«Чары – вычурно, – по профессиональной журналистской привычке поправился он. – Лучше – дьявольщина. Да, лучше…»
Он уже хотел бросить терзать звонки, но тут в квартире что-то грохнуло, как если бы упал шкаф, грубый голос выматерился, с яростью прорычал:
– Ну, какого, какого трезвонишь?! Открыто!

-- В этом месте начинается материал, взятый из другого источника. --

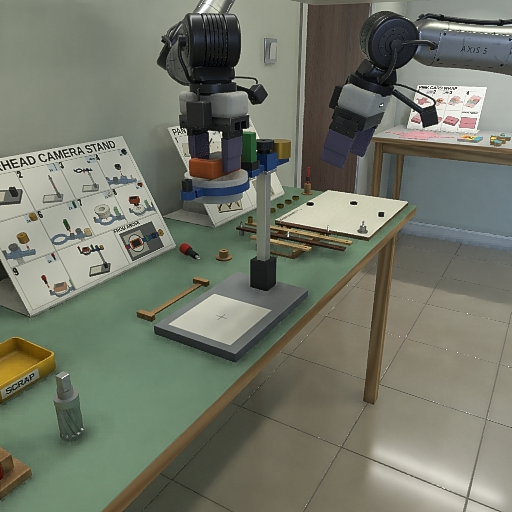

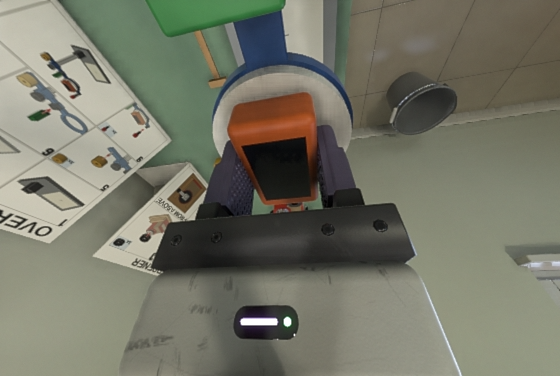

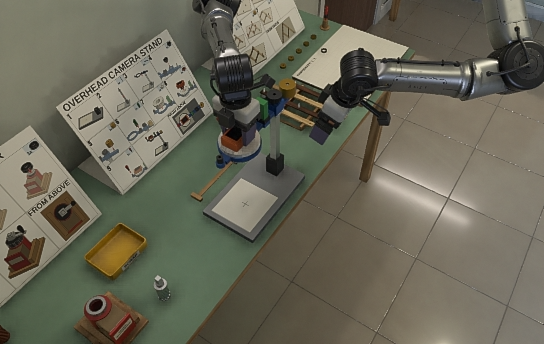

Гоша вошел. На полу в коридоре лежал Сухов в обнимку с тумбочкой, которую по пути сшиб, безуспешно пытался встать. Он был в той же черной вязаной фуфайке на голое тело, как на вернисаже, без штанов, босой. Давно не стриженая борода торчала клочьями. Одежду заменял ему черно-красный плед, в котором он беспомощно путался. Каждое движение давалось ему с трудом, что увеличивало его ярость. Но попытку Гоши помочь пресек злобным:
– Не лезь! Сам!
– Два слова, и сразу хочется закусить, – заметил Гоша. – Керосинишь, маэстро?
Сухов не ответил. Наконец он поднялся, утвердился в вертикальном положении и подозрительно посмотрел на гостя:
– Ты кто? А, Гошка! Потом приходи. Сегодня я не при делах.
Цепляясь за стены, прошел в комнату в торце коридора, рухнул на продавленную кушетку, немного повозился, натягивая плед то на голову, то на босые ноги, и затих.
Гоша осмотрелся. Комната, когда-то, при барах, гостиная, была большая, светлая, с ободранными обоями, с остатками шкафов, которые в советские времена разделяли площадь на жилые закутки. Посередине стоял мольберт, валялись краски и кисти, листы ватмана с карандашными набросками, пустые бутылки. На мольберте холст с незаконченным портретом, написанным маслом. Лариса Ржевская. Но какая-то странная. Те же зеленые глаза, те же золотые волосы, те же белые хрупкие плечи. Но за ними пустота, безжизненность, скука. «Портрет подруги художника» был написан с восторгом перед тайной женственности, этот неоконченный портрет – с тяжелым равнодушием, чтобы не сказать – с ненавистью.
– Нравится?
Гоша оглянулся. В дверях стояла Лариса – в сером пушистом свитере, в брюках, заправленных в меховые сапожки, в наброшенной на плечи легкой дубленке. Уютная, домашняя, не похожая на свои портреты. Смотрела с легкой насмешкой, ждала ответа.
– Не комплимент, – оценил Гоша.
– Ты к Федору? У нас творческий кризис.
– Давно?
– Второй месяц.
– Дает же Бог людям здоровья! – искренне позавидовал Гоша. – Я скорее к тебе.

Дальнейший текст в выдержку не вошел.